You do realise how that sounds? If you set text to 48 pixels high, you're going to see the pixels... because there are 48 of them.
Figured it out with "Exporting for web" feature and setting scale multiplier.

But…
by st3f Use enough resolution that you don't see them any more.
This is inconvenient to use, because I need to manually calculate, what font-size to set, depending on current canvas resolution, to make it look smooth.
In web pages visible size of font is unified across different pixel densities of screens.
For example, when I'm setting size of font to 14px, It will have same visual sizes in retina and non-retina displays.
In Pixelmator Pro I need to calculate every time the font size, to make it look smoothly and visually of desired size, for example 14px × 2 = 28px.
And when I have many elements, like panels, borders etc.
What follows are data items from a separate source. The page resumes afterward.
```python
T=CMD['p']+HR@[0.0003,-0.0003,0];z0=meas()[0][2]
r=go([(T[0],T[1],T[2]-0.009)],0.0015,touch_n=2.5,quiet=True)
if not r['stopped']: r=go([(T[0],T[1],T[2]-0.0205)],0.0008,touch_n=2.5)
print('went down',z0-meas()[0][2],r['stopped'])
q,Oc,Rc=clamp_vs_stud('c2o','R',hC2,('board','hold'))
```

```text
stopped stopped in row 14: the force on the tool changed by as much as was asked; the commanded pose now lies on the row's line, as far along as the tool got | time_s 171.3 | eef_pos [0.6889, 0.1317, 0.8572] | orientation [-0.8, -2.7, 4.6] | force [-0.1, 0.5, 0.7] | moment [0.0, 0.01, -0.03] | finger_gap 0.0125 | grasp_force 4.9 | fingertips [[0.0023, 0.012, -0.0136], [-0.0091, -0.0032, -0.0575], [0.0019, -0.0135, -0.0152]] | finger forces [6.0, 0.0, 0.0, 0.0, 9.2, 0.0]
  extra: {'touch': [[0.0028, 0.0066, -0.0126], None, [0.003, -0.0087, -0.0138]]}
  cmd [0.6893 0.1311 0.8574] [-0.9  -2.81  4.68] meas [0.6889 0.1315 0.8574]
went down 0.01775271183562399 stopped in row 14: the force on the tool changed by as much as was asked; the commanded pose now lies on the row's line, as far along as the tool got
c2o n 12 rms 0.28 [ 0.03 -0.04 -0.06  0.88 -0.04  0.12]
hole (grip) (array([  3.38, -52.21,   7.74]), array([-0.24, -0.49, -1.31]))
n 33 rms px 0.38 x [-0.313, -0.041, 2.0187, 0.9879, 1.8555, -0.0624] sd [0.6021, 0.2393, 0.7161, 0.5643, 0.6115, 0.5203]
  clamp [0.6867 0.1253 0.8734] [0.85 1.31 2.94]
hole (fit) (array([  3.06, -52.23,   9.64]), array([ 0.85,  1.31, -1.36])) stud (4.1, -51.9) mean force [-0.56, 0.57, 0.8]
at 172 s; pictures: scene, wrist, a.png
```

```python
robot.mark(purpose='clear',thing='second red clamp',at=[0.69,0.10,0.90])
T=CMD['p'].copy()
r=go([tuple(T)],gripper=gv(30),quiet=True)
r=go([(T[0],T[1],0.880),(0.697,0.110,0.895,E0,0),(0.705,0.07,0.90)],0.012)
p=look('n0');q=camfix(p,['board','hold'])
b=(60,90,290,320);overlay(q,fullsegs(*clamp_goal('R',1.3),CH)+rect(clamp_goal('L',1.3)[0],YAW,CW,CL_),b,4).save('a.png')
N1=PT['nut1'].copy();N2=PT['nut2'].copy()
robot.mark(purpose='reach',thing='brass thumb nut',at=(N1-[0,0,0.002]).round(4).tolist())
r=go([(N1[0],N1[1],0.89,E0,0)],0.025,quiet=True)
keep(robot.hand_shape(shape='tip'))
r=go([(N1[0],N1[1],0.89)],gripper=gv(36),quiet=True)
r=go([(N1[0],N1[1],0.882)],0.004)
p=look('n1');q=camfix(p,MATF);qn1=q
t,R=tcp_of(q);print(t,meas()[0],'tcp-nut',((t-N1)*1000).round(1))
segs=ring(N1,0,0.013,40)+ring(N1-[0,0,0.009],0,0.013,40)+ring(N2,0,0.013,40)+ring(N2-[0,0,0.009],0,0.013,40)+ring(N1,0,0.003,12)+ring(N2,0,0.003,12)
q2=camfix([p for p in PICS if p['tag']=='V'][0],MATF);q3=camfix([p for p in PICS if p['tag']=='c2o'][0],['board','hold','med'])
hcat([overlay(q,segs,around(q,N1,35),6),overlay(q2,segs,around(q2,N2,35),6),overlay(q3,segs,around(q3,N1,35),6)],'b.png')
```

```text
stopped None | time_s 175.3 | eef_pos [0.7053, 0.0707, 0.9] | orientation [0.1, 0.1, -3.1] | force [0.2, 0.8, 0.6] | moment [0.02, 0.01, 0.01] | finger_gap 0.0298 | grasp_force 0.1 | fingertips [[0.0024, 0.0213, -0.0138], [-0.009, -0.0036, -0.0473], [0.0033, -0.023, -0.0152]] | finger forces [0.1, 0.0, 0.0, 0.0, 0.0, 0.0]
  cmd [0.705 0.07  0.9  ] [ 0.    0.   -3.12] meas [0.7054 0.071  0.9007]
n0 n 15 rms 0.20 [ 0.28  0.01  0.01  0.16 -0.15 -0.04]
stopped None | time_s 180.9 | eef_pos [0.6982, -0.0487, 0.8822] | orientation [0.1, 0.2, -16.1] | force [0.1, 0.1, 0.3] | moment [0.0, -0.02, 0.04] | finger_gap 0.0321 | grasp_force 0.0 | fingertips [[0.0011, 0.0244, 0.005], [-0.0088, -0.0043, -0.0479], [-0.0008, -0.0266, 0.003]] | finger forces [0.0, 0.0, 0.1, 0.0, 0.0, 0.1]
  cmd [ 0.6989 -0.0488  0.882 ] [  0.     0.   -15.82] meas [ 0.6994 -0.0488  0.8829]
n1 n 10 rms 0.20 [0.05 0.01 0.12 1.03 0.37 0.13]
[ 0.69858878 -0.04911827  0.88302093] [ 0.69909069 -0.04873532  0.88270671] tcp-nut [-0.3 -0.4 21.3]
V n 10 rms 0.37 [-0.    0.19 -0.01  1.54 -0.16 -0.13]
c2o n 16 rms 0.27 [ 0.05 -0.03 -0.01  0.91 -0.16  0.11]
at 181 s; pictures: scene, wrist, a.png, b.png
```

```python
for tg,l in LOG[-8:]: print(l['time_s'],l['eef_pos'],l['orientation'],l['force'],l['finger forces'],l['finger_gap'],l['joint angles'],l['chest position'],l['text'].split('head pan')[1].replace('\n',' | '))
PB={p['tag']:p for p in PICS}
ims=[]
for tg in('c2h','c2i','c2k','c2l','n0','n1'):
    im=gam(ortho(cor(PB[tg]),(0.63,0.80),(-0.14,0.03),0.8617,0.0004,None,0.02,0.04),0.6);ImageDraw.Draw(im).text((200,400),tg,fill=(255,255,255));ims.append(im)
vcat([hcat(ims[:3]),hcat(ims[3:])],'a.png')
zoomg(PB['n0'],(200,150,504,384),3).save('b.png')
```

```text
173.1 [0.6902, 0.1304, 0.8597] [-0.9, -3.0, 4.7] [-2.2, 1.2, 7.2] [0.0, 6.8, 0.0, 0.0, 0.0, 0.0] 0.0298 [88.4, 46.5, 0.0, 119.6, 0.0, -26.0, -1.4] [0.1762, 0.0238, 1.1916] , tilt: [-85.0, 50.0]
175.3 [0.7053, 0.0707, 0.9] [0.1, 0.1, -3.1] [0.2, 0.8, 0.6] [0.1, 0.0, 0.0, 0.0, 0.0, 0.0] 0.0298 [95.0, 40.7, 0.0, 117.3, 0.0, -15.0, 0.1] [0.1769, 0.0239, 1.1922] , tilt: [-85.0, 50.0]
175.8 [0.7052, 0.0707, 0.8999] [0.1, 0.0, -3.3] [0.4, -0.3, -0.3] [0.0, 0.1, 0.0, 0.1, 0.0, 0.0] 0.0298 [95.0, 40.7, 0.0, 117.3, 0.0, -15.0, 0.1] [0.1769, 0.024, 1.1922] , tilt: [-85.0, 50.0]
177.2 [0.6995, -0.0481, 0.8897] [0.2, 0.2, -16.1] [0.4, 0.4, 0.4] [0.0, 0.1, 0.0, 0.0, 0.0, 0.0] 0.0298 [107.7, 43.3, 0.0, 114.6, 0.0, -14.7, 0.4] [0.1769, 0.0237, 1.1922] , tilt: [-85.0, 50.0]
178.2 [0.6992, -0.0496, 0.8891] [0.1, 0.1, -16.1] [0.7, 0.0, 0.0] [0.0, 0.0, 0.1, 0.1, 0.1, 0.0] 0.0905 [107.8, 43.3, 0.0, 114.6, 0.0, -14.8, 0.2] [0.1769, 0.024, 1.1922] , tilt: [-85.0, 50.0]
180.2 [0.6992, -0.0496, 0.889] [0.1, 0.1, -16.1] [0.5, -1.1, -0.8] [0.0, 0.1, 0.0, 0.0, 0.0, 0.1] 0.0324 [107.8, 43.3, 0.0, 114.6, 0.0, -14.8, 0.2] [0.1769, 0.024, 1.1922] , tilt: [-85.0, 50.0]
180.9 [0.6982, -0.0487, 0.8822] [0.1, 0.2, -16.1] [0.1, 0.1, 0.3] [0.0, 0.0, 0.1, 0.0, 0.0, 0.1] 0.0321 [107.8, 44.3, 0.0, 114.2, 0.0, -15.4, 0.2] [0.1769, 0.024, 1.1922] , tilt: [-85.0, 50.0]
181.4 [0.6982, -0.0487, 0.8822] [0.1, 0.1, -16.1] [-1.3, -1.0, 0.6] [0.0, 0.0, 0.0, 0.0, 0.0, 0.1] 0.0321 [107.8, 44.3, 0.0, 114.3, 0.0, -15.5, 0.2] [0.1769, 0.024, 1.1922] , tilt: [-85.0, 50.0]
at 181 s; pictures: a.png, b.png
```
I loose myself in math calculations…

So, following "features" in Pixelmator Pro seems for me inconvenient:

1. When I'm creating a document, I can choose PPI. But, It does not affects rendered canvas.
Collage of screenshots for demonstration is below.
Image
So, what this feature is for, when visually, rendered canvas size is the same and I can "Export for web" later at any resolution multiplier?

2. Text is rendered in raster mode, rather than vector.
In Adobe XD, for example, text is rendered in vector and it's smooth and I don't need to multiply everything ×2 to make it looking good. It looks good out of the box, when I'm working with documents.
Final resolution of exported images will be set at final stage of a process when I will use "Export for web" feature.
So, why not to render text in best possible quality?
I will not do math for every element and text will be smooth, while I'm working with it.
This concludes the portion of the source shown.